Teóricamente, no queremos eso. Somos humanos y aspiramos a más. Preferiríamos saldar nuestras diferencias sin violencia y ser movilizados por algo más que nuestros apetitos. Desde que existimos tenemos una vocación extravagante, la del arte, y más tarde, también la de las ciencias. Traducido: nos hemos alejado mucho de nuestros antepasados homínidos y nos mandamos la parte con nuestros Einstein y nuestros Van Gogh. Alejarnos es dejar de comportarnos como animales, y eso está cruzado por una enormidad de conductas cuyo valor es objetivo.
Solo un ejemplo: deberíamos tratar de no usar a los demás. Para nada. Con ningún fin. Se usan las cosas y las herramientas. No las personas. Ese es un valor. Y ese valor hoy está golpeado; el ombliguismo pragmático es flagrante. ¿Pero por qué es un valor? ¿Acaso porque es más ético? Nos perderíamos en un laberinto delicioso, si tomáramos ese camino. Hice la carrera de filosofía; me anoto. Pero no tenemos tiempo.

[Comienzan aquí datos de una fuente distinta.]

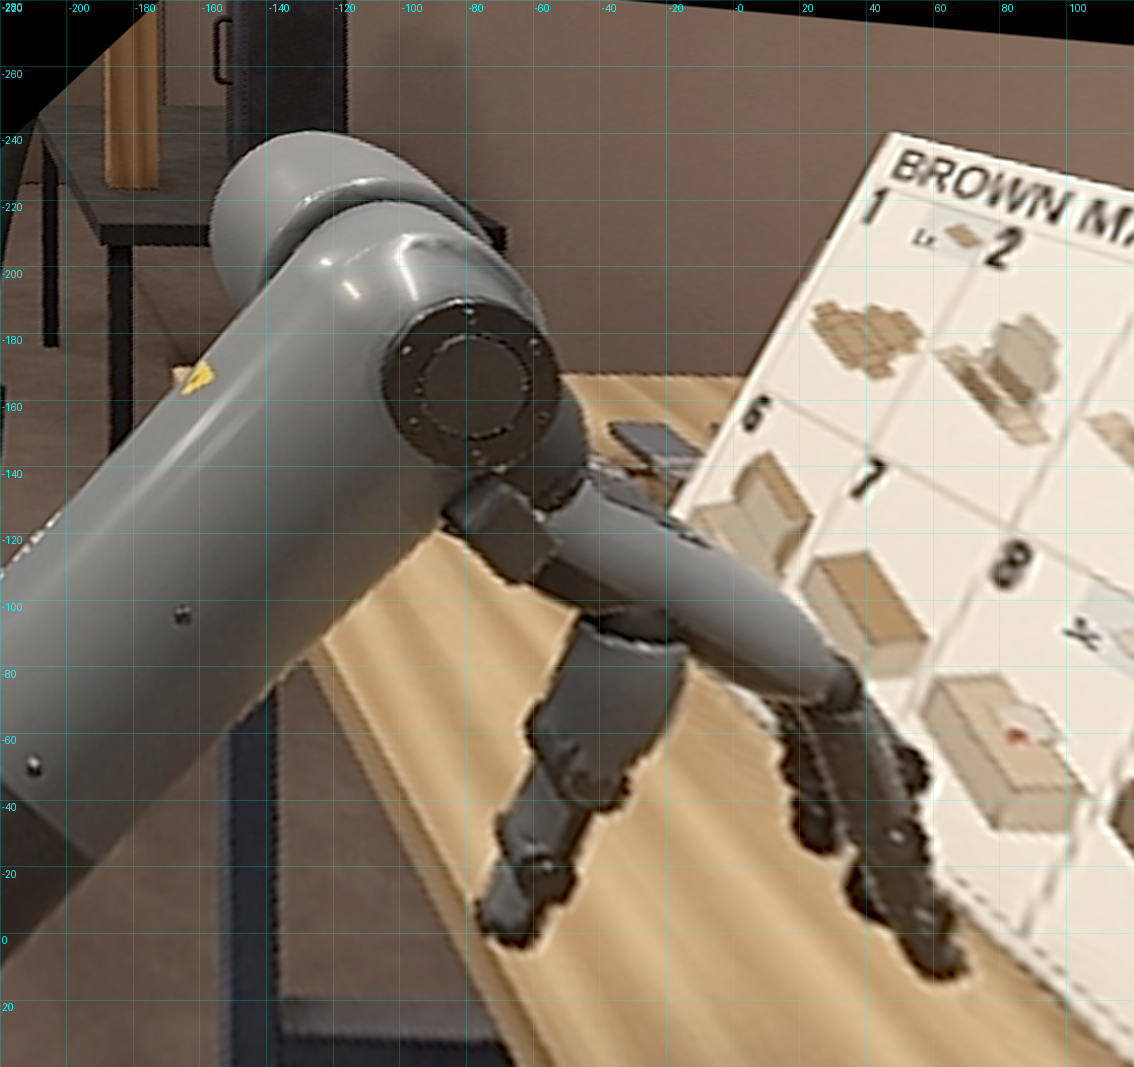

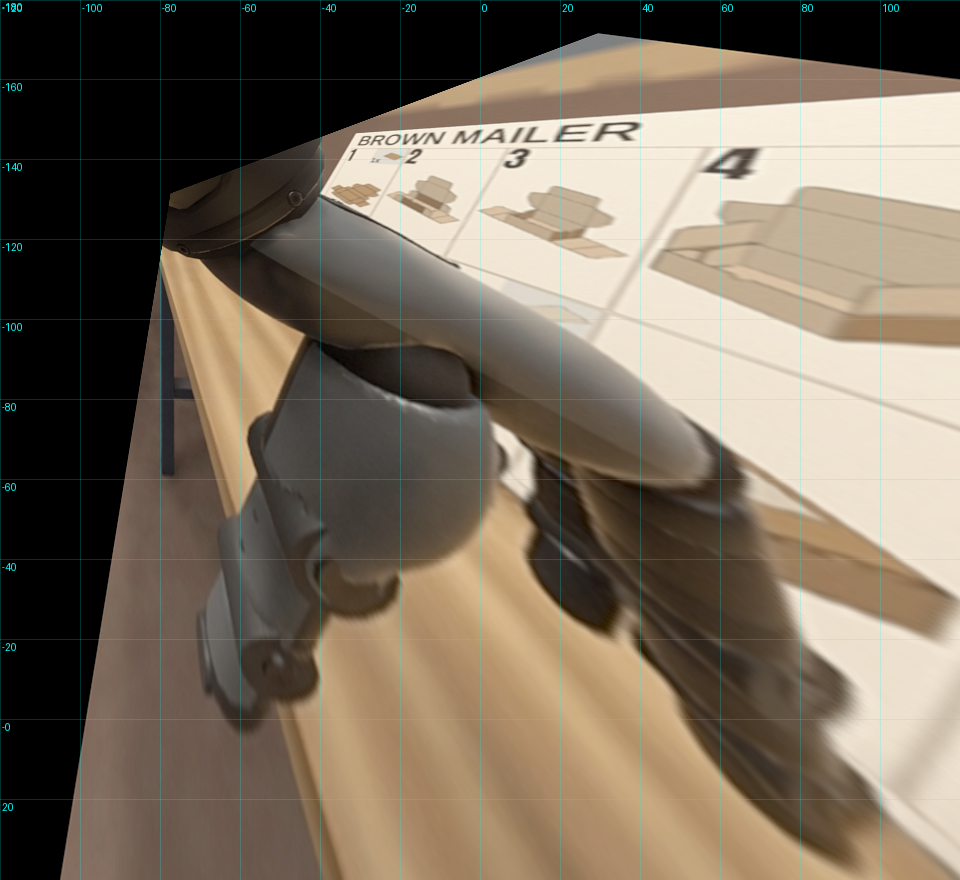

Es un valor porque nos aleja de la ley de la selva. Nos aleja de la ley de la selva porque le otorga a la persona humana el valor de toda la humanidad; se opone a cosificar. Piensen nada más en las virtudes cardinales (la templanza, la prudencia, la fortaleza, la justicia) y también en la simple cortesía, la solidaridad, el desapego y la valentía, a los que sumaría una pizca de austeridad (bueno, una cucharadita, mejor) y otra de sinceridad.
¿Cuál inversión? Esta, la de ser humanos y saber que no tenemos un manual de procedimientos. Salvo nuestros valores.